= Surrey College of Music =

The Surrey College of Music was founded in 1946 by music teacher and educational composer John Longmire (1902-1986) with composer and organist Reginald Jevons (1901-1981). It was based at Fitznells Manor in Ewell, and received support from many of the leading musical luminaries of the time, including Sir Arnold Bax as president and Sir Adrian Boult as one of the Vice Presidents. (The other Vice President was the Home Secretary James Chuter Ede).

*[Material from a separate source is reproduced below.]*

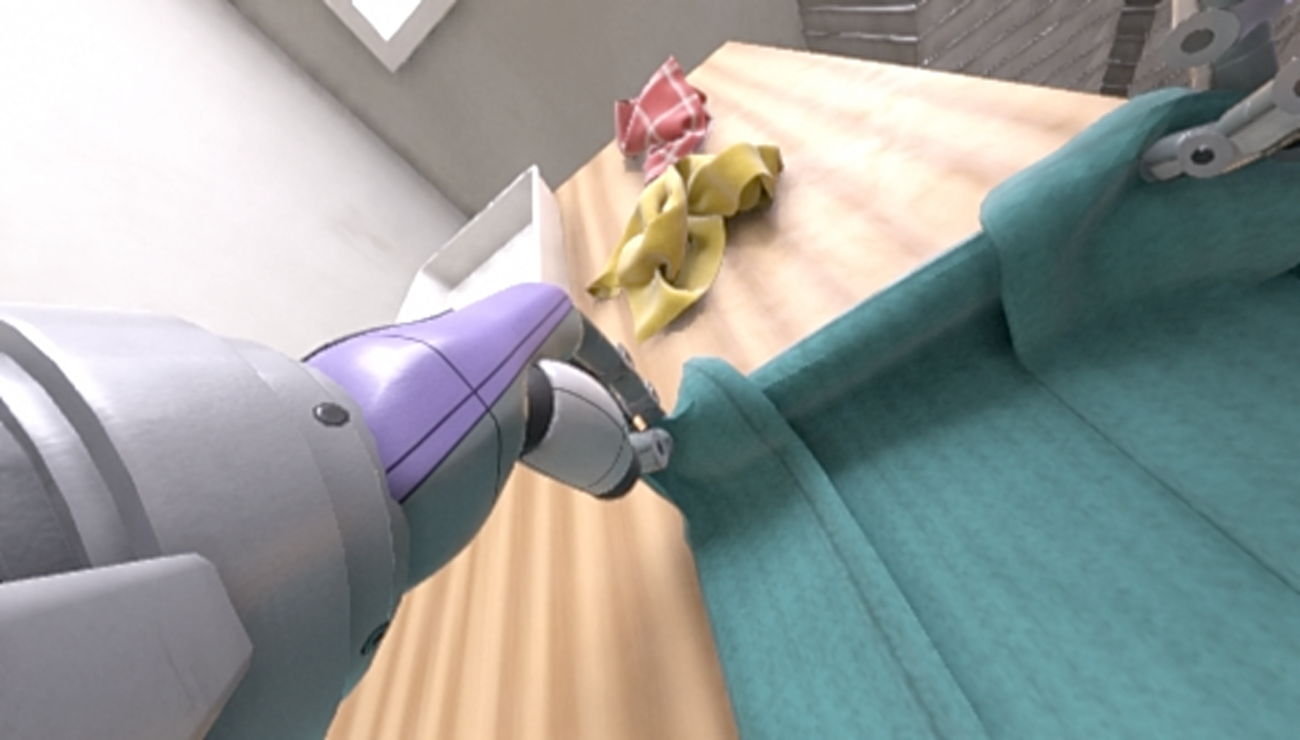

Longmire had studied with John Ireland and pianist Arthur Alexander at the Royal College of Music, and both agreed to serve on the advisory board of the new College. The composer, teacher and pianist Freda Swain (married to Alexander) was also on the board. Jevons was principal and Longmire was effectively Director of Music. Lady Ebbisham performed the opening ceremony on 21 September 1946, with E J Dent, Gordon Jacob and pianist Mabel Lander (a pupil of Leschetizky and piano tutor to the young Princess Elizabeth) among the guests.

Formed in the wake of the United Kingdom's Education Act 1944, which aimed to expand secondary educational opportunities for children of all backgrounds by establishing new categories of grammar, secondary modern and technical schools, the College served as a training institution for music teachers needed for the new institutions. It was also a useful employment opportunity and staging post for some of the wave of émigré composers and musicians who had sought refuge in the UK during this period. Jan Sedivka, appointed to teach violin in 1946, was naturalised as a British citizen on the strength of the appointment. Karel Janovický, a refugee from Prague at the age of 20, was accepted as a student.

Other musicians on the teaching staff included pianist and composer Percy Turnbull and harpsichordist Ruth Dyson (1907-1997).

Despite its initial success, the College struggled financially. In 1950 it appealed for support through subscription from "all those interested in music education" to add more space, buy equipment and stock the library. In December 1956 the lease of Fitznells was terminated and the College effectively closed, with activities split into two. Correspondence courses for music teachers were offered under the name Southern Music Training Centre from Bromley in Kent until 1991. And in 1959 Fitznells Manor was bought by Vivienne Price (founder of the National Children's Orchestra in 1978), and her husband Tony Carter. They formed the Fitznells School of Music offering instrumental and music theory lessons for children, running it on the ground floor while living upstairs. When the house was sold in 1988 the music school was moved to Ewell Castle School.